Where does the loan calculation formula come from?

By MUNGAI KIHANYA

The Sunday Nation

Nairobi,

11 December 2016

Last week I illustrated how the monthly balances of a loan are calculated as the borrower makes payments. It turned out that a Sh100,000-loan at 14 per cent interest can be cleared in just 11 months by paying Sh10,000 monthly. However, the final payment is only Sh6,962 and so the question that followed was: “is it possible to calculate equal monthly payments that clear the loan in eleven months?”.

To find the answer, we follow a process similar to the one used last week, but this time, with unknown quantities – I told you to cut out and keep the article, didn’t I?

Suppose you take out a Loan of L shillings at an Interest rate I per annum and you wish to clear it in N months by Paying P shillings monthly. The first step is to convert the interest from per annum to per month, thus we find that monthly rate, i = I/12.

At the end of the first month, the loan earns interest and the Balance, B, becomes; B= (L + L x i%) = L x (100% + i%). At first sight, that looks complicated; and we are just getting started! It can be simplified by defining a new factor r = (100% + i%).

The equation changes to: B = L x r. Mathematicians like to remove the “x” sign to make formulae look neat and tidy, so we write it as: B = Lr – nice and simple, isn’t it?

When you make the first payment of P shillings, the new balance becomes B(1) = Lr – P. At the end of the second month, this unpaid amount also earns interest at the same factor r and thus increases to (Lr – P)r = Lrr – Pr.

You pay another P shillings at this point and the balance the end of the second month comes to B(2) = Lrr – Pr – P. This rises again to (Lrr – Pr – P)r = Lrrr – Prr – Pr at the end of the third month. When you pay the third instalment you will be left with B(3) =  Lrrr – Prr – Pr – P to pay. This process continues until the loan is cleared.

A patter appears immediately: The balance at the end of month one begins with “Lr”; that at month 2 has “Lrr”; and at month 3 it has “Lrrr”.

Now “rrr” is r raised to the power of three. So, we should expect that the balance after making the final payment at the end of the last month – month N – should start with r raised to the power of N. That is: B(N) = Lr^N – P{r^(N-1) + r^(N-2) + … + r² + r + 1}.

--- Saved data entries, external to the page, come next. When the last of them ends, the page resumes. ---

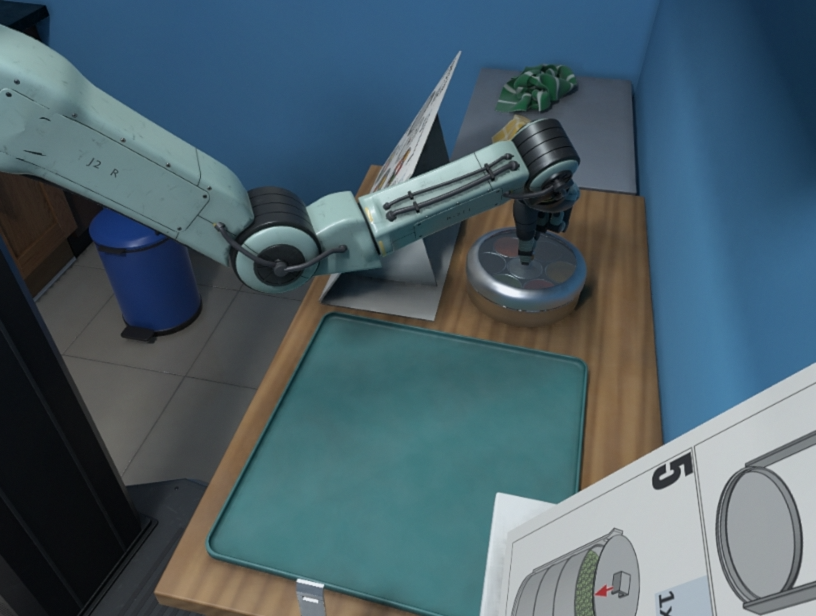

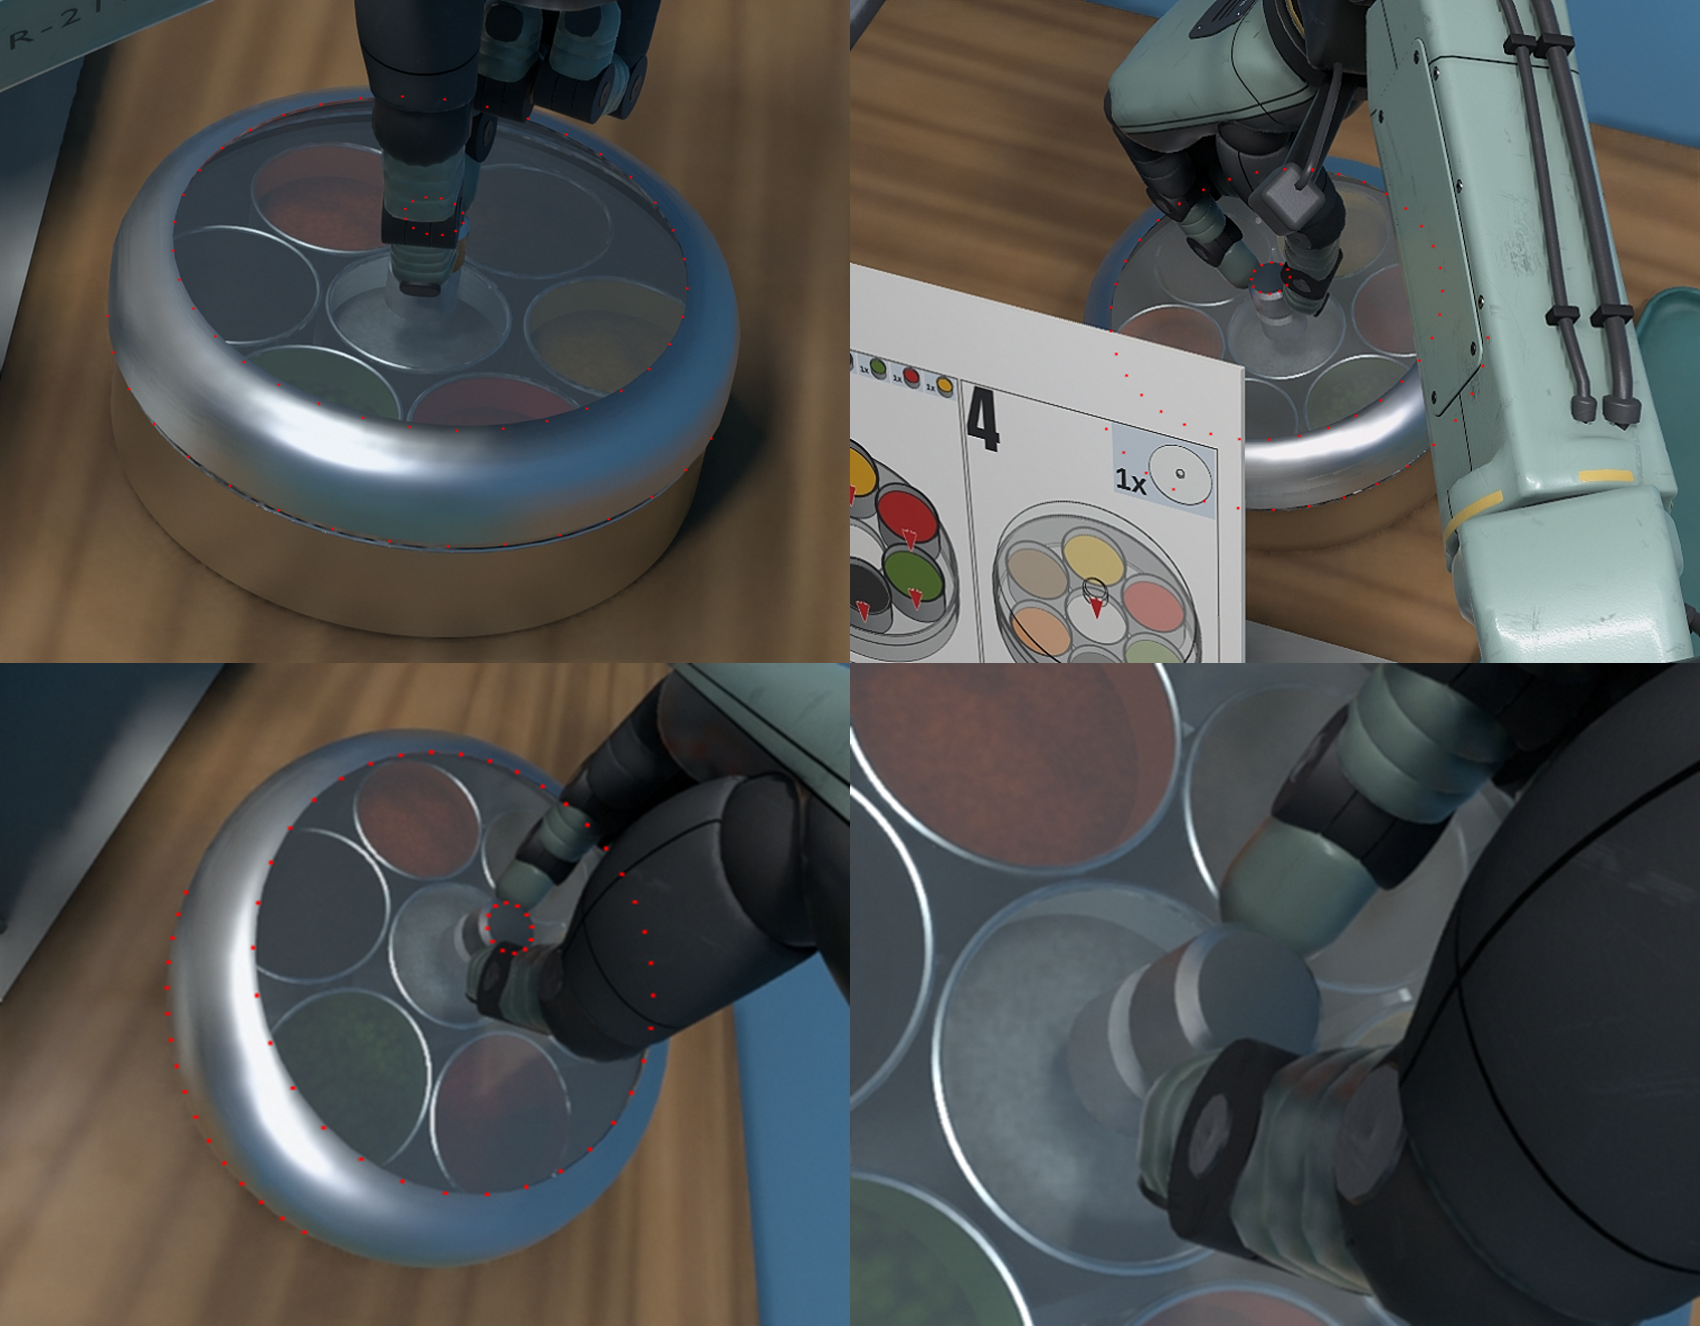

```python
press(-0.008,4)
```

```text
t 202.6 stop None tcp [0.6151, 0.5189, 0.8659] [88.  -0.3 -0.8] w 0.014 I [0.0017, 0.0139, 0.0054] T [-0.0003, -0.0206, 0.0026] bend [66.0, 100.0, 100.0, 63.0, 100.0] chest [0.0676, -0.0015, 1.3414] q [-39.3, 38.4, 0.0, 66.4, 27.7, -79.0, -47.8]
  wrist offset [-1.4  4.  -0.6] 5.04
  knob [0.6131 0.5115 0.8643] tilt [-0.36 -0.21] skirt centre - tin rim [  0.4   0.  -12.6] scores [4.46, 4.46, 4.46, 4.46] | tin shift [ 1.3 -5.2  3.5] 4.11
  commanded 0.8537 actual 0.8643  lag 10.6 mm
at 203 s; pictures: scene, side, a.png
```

But since this is the final payment, this balance must be equal tozero shillings; in other words: Lr^N – P{r^(N-1) + r^(N-2) + … + r² + r + 1} = 0. Making P the subject of this formula is an easy step and it yields: P = Lr^N/{r^(N-1) + r^(N-2) + … + r² + r + 1}.

This looks nice and tidy, but there is a challenge: suppose you wish to pay the loan in 10 years (N = 120 months). It would be quite tedious to calculate r¹¹⁹ = r¹¹⁸ + r¹¹⁷ + … + r² + r + 1. There are over 100 values to be evaluated and the added! Luckily, there is a mathematical short-cut that simplifies that calculation – it is called the sum of a geometric series.

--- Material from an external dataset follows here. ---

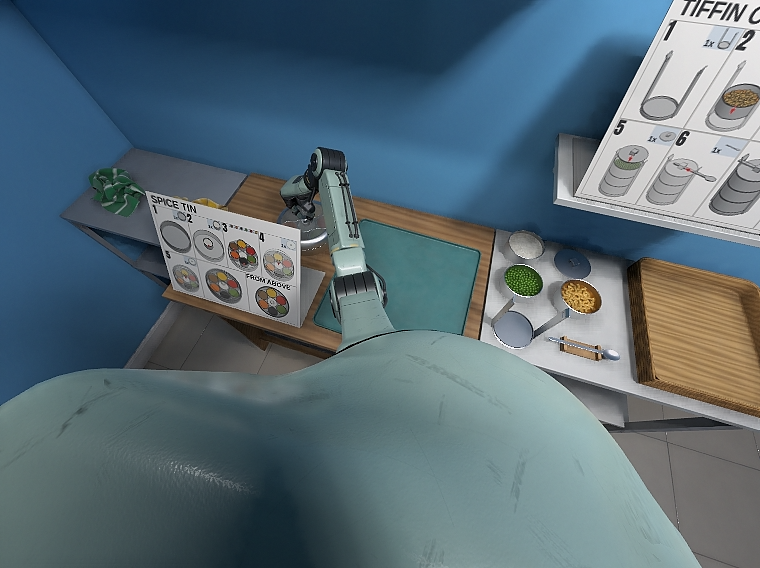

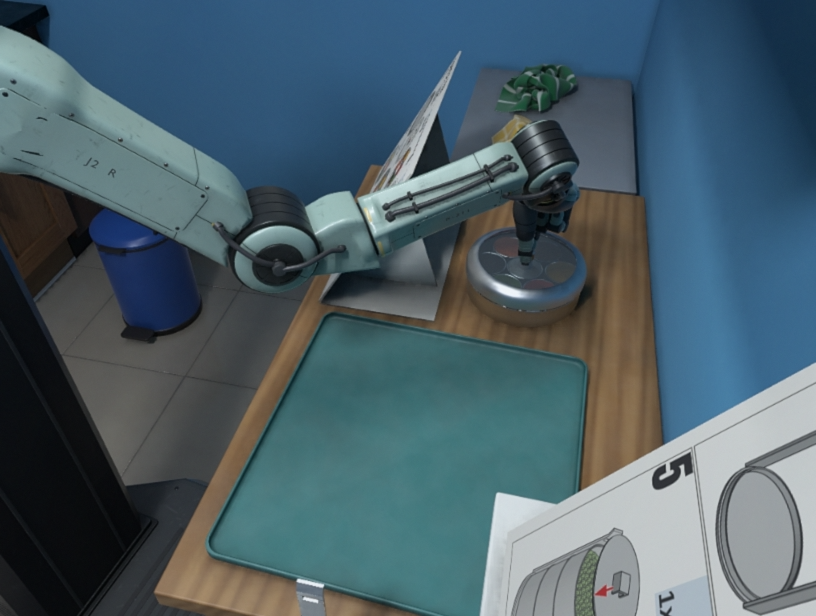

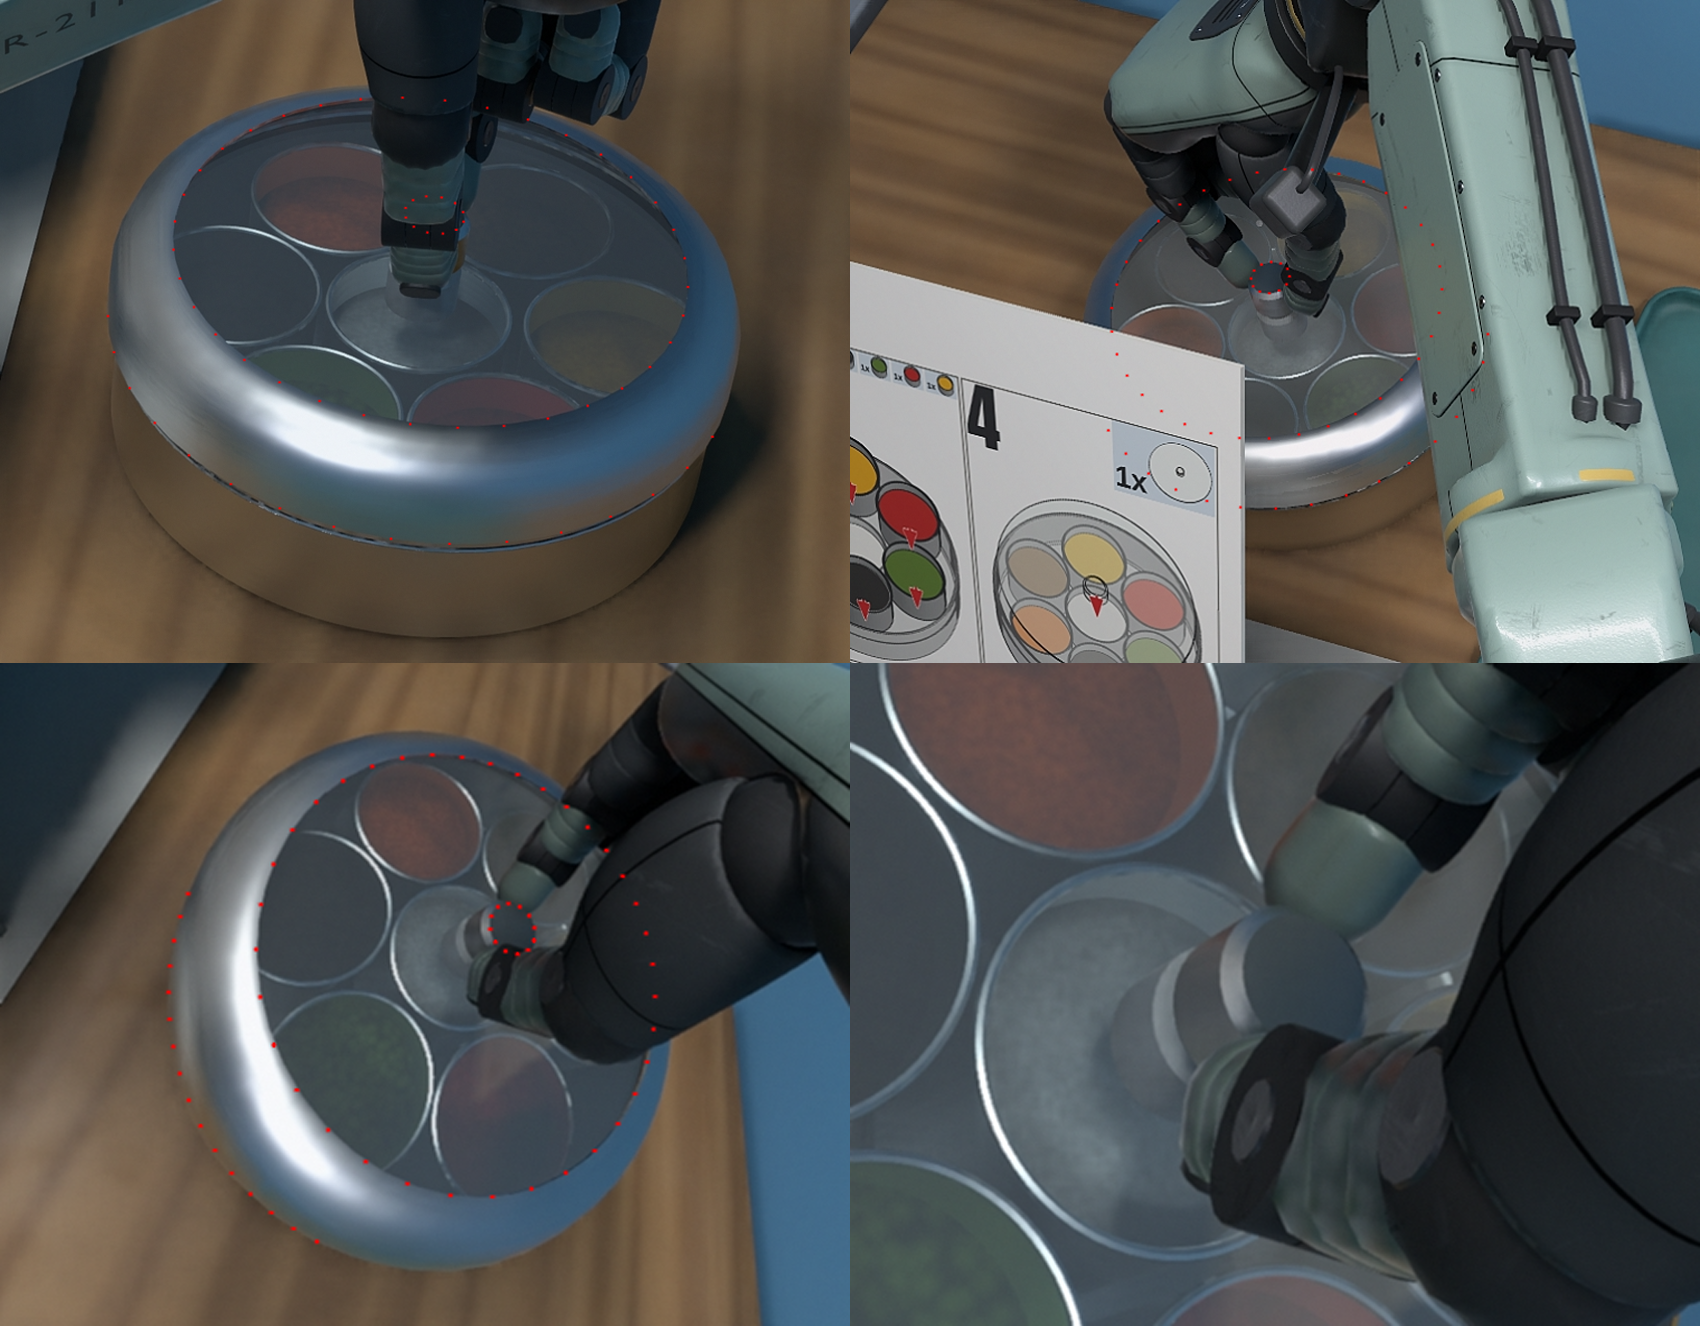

I would be glad to show how the short-cut comes about, but I think we’ve done enough maths for a lazy Sunday! It turns out that {r^(N-1) + r^(N-2) + … + r² + r + 1} = {r^N – 1}/{r – 1}.

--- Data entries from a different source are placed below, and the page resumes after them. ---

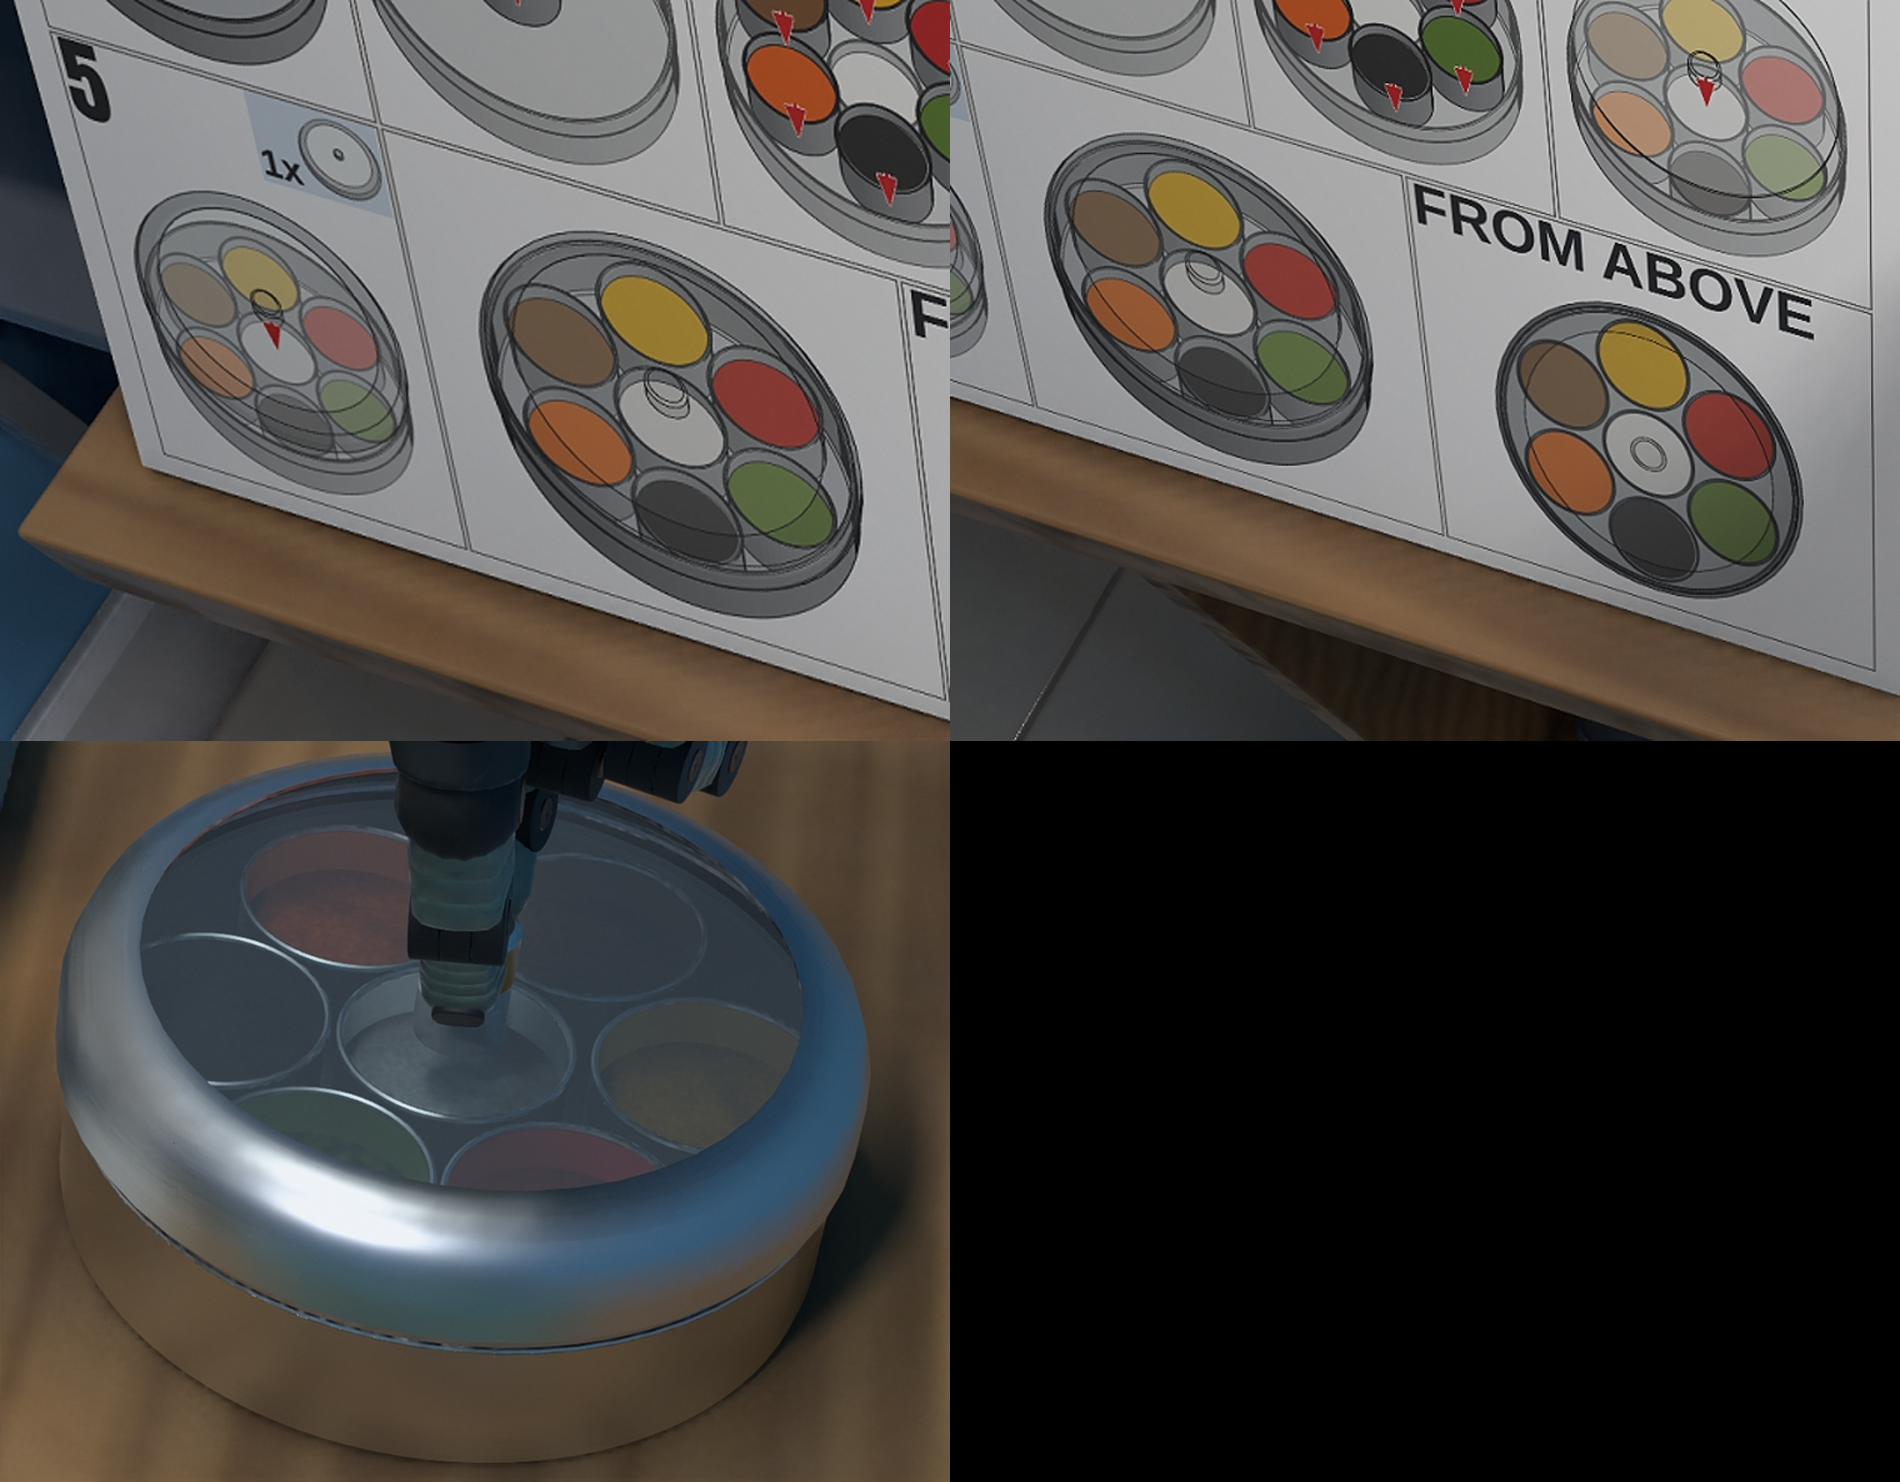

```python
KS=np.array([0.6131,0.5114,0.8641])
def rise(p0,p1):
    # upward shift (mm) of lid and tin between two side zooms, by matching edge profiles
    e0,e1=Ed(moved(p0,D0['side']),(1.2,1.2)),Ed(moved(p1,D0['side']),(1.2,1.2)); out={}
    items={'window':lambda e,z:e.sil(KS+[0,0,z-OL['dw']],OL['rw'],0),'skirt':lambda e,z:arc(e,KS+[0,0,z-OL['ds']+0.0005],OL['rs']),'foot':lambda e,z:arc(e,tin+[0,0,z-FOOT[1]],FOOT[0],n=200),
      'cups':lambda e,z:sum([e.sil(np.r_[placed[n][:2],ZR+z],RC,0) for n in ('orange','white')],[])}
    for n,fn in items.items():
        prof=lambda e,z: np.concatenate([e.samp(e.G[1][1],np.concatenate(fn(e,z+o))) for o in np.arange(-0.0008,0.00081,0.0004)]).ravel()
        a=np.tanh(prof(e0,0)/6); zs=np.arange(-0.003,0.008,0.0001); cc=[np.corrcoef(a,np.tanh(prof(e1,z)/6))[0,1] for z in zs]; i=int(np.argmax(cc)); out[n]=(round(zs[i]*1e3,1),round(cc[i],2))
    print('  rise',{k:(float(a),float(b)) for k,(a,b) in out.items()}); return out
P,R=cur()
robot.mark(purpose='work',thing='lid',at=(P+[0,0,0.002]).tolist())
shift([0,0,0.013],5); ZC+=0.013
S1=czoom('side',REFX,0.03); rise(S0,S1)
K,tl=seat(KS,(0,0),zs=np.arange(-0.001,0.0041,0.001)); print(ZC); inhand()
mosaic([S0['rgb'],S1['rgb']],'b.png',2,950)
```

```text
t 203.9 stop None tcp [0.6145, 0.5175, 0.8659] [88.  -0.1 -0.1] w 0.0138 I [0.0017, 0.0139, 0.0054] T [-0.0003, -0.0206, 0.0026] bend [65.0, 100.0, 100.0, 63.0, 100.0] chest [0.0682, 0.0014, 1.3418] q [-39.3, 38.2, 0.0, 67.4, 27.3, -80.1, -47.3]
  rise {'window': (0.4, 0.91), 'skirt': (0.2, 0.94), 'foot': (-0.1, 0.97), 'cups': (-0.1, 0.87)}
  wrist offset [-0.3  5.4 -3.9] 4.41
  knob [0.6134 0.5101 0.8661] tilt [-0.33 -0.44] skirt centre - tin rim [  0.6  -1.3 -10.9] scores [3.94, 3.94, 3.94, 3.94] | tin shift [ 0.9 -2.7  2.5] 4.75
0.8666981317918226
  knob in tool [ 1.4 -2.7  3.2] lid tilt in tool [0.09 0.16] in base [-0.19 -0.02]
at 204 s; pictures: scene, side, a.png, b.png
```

Applying this short-cut, the equation for the monthly instalment changes to: P = Lr^N{r – 1}/(r^N – 1}. All that remains now is to enter the numbers. In the example from last week, L = Sh100,000; r = 1.01167 (from I = 14%); and N = 11 months. Putting these numbers in the above formula yields a monthly instalment of Sh9,739.76. Try it out and see.